- Also known as: John Ellison and the Soul Brothers Six The Soul Brothers Five
- Origin: Rochester, New York, U.S.
- Genres: R&B, soul, disco
- Years active: 1965–1976
- Label: Atlantic Records
- Past members: John Ellison Joe Johnson Sam Armstrong Charles Armstrong Moses Armstrong Harry Armstrong Gene Armstrong Vonn Elle Benjamin Lester Peleman James Johnson Charles Pevy Eddie Reno

= Soul Brothers Six =

American rhythm and blues band

The Soul Brothers Six were an American rhythm and blues band formed in Rochester, New York, during the mid-1960s. They are best remembered for their songs "Some Kind of Wonderful", which was later a hit for Grand Funk Railroad and "I'll Be Loving You" which was a hit record on the 1970s Northern soul scene in the UK.

==History==
The band was originally called the Soul Brothers Five and featured brothers Sam Armstrong, Charles Armstrong, Moses Armstrong, Harry Armstrong and Gene Armstrong. Shortly after the group's formation, vocalist John Ellison joined, prompting a name change. This line-up released two unsuccessful singles in 1965, "Stop Hurting Me" and "I Don't Want to Cry", before both Harry Armstrong and Gene Armstrong left the group, being replaced by Vonn Elle Benjamin and Lester Peleman.

It was this line-up that released the single "Don't Neglect Your Baby" before Sam Armstrong left the group to be replaced by Joe Johnson. They then signed a deal with Atlantic Records after being introduced to Jerry Wexler by a Philadelphia DJ and subsequently released "Some Kind of Wonderful" which reached No. 91 on the Billboard Hot 100. They followed with several more unsuccessful singles before being dropped by Atlantic.

This prompted Charles Armstrong, Harry Armstrong, Vonn Elle Benjamin and Lester Peleman to leave the group and be replaced by James Swails Jr, Charles Pevy and Eddie Reno. This line-up released four singles as John Ellison and the Soul Brothers Six (despite there only being five band members) during the 1970s, before disbanding.

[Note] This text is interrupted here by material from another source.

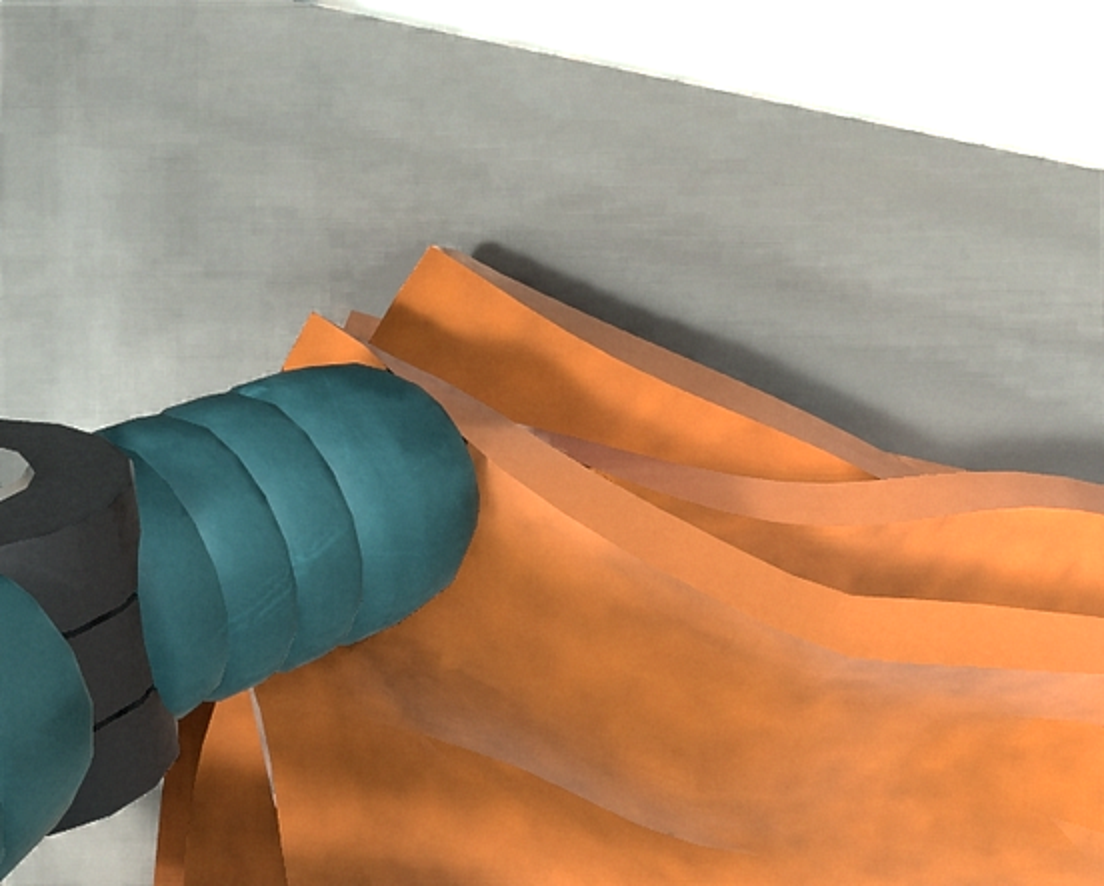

John Ellison continued on in the music industry and released two solo albums, Welcome Back in 1993 and Missing You, in 2000.

==Discography==

| Year | Single | US Pop |
| 1965 | "Stop Hurting Me" | — |
| "I Don't Want to Cry" | — |
| 1966 | "Don't Neglect Your Baby" | — |
| 1967 | "You Better Check Yourself" | — |
| "Some Kind of Wonderful" / "I'll Be Loving You" | 91 |
| "What Can You Do When You Ain't Got Nobody" | 107 |
| 1968 | "Your Love Is Such a Wonderful Love" | — |
| 1969 | "Drive" | — |
| "Thank You Baby for Loving Me" | — |
| 1972 | "Funky Funky Way of Makin Love" / "Let Me Be the One" | — |
| 1973 | "You Gotta Come a Little Closer" / "You're My World" | — |
| "Lost the Will to Live" | — |
| 1976 | "Can You Feel the Vibrations" | — |
"—" denotes releases that did not chart or were not released in that territory.